本作で合成スタッフを務めていた川北紘一お気に入りの怪獣であり、『ゴジラVSモスラ』の原型となった『ゴジラVSギガモス』では米軍が開発したという設定、『ゴジラVSメカゴジラ』ではGフォースメカキングギドラを解析したと言う設定で「ゴジラVSメカニコング」、『ゴジラVSスペースゴジラ』でもメカゴジラ再登場案の他に川北が出したかったらしいが実現していない。
ギガモスの際はメカニコングの権利関係が東宝とRKOとの間で曖昧であったためこれを明確にしようという意図もあったのだが、RKO側から製作した場合トラブルが生じる可能性があるとの回答が出されたためである。


川北はこれらの企画の雪辱を期して『幻星神ジャスティライザー』および『劇場版 超星艦隊セイザーX 戦え!星の戦士たち』でメカニコングをオマージュしたメカ巨獣ブルガリオを登場させている。


河本ひろしの漫画『怪獣王ゴジラ』では後輩のメカゴジラとタッグを組んでゴジラと戦っている。

ゴロザウルス

別名:原始恐竜
身長:35メートル
体重:8千トン
演技者:関田裕

アロサウルスの一種の生き残りであり、モンド島に生息していた。スーザンを襲って、コングと戦う。カンガルーキックや噛み付きで戦うが、敗れて倒れる。最後は倒れながらも噛み付くが、コングに顎を割かれ泡を吹きながら絶命する。

オリジナルのティラノサウルスのオマージュキャラで、コングとの戦いはオリジナルへのオマージュが盛り込んである。東宝怪獣でも特に恐竜に近い造形で、ウロコの質感等は見事である。「怪獣総進撃」にも登場、かなりの活躍をしている。

◆大ウミヘビ

別名:海獣
身長:80メートル
体重:4千トン

モンド島の海中にいた巨大なウミヘビ。スーザンやネルソン達を襲ったためコングと戦った。オリジナルの大蛇のオマージュで、最後はコングに投げつけられて敗れた。1973年のリバイバル上映では登場シーンがカットされている。


【余談】

併映は本作にもドクター・フーの部下の一人として出演した黒部進氏が主演する「ウルトラマン」の再編集版であり、第一次怪獣ブームの頂点の時期の公開だった。

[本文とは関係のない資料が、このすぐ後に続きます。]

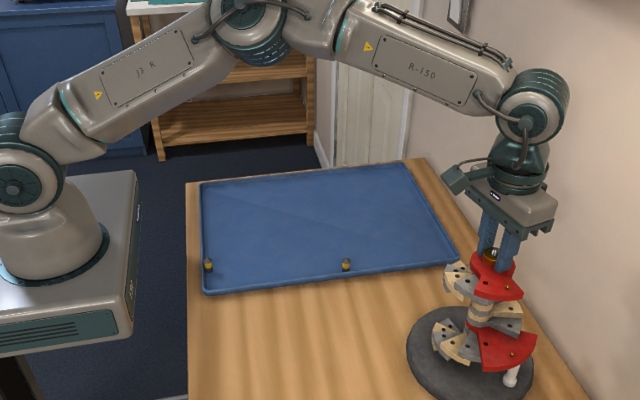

怪獣総進撃」のオーコメによると「キングコングの逆襲」はなかなかヒットしたらしい。


本編には存在しないがスチール写真等ではキングコング、メカニコング、ゴロザウルスが北極で三つ巴の戦いを繰りひろげているものがある。

予告編にはネルソンが記者からの質問に対し「ニューヨークへ連れて帰って、また壊されたらどうするの」と答えるシーンがあるが、これは1933年版『キング・コング』との関連性を示すものではなく、単なる御愛嬌。公開された完成版では「ニューヨークへ連れて来ても、たぶん、もてあましますよ」という台詞になっている。

東宝特撮映画に度々登場する61式戦車のミニチュアだが、本作で初めてエンジン内蔵のラジコン自走型となった。それまでは、自走は出来ても方向転換は出来ず、直接ピアノ線で引いて向きを変えていた。

1973年冬には東宝チャンピオンまつりで短縮版が再上映され、ラストには『ゴジラ対メカゴジラ』の宣伝がなされている。



間抜けなドクターフーの手下は追記・修正よろしくお願いします。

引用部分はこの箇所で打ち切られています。